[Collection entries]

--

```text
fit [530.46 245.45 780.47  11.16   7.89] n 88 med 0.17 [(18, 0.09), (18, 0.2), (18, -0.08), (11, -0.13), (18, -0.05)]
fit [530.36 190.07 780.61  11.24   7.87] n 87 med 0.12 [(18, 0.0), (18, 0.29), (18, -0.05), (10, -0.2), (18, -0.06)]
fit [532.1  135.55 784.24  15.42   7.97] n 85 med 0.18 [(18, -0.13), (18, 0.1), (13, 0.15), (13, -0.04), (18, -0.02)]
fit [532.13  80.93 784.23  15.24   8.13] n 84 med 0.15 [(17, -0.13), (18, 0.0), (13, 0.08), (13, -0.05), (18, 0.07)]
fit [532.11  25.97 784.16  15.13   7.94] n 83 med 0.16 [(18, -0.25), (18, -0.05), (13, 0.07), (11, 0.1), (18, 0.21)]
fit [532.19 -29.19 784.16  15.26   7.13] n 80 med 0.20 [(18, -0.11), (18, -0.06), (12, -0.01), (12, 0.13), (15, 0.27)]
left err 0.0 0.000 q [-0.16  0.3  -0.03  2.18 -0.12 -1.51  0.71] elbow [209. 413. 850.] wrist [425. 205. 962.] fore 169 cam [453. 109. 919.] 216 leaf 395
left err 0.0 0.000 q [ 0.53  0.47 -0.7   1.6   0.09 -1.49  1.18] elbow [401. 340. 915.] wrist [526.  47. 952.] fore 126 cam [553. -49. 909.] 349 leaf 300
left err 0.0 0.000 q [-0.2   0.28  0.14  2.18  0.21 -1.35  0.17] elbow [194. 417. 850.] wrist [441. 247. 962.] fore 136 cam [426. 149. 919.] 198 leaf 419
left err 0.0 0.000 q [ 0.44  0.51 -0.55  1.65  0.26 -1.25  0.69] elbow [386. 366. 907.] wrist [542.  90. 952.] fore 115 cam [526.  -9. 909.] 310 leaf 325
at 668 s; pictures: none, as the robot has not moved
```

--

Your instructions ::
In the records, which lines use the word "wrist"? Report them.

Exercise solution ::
left err 0.0 0.000 q [-0.16  0.3  -0.03  2.18 -0.12 -1.51  0.71] elbow [209. 413. 850.] wrist [425. 205. 962.] fore 169 cam [453. 109. 919.] 216 leaf 395
left err 0.0 0.000 q [ 0.53  0.47 -0.7   1.6   0.09 -1.49  1.18] elbow [401. 340. 915.] wrist [526.  47. 952.] fore 126 cam [553. -49. 909.] 349 leaf 300
left err 0.0 0.000 q [-0.2   0.28  0.14  2.18  0.21 -1.35  0.17] elbow [194. 417. 850.] wrist [441. 247. 962.] fore 136 cam [426. 149. 919.] 198 leaf 419
left err 0.0 0.000 q [ 0.44  0.51 -0.55  1.65  0.26 -1.25  0.69] elbow [386. 366. 907.] wrist [542.  90. 952.] fore 115 cam [526.  -9. 909.] 310 leaf 325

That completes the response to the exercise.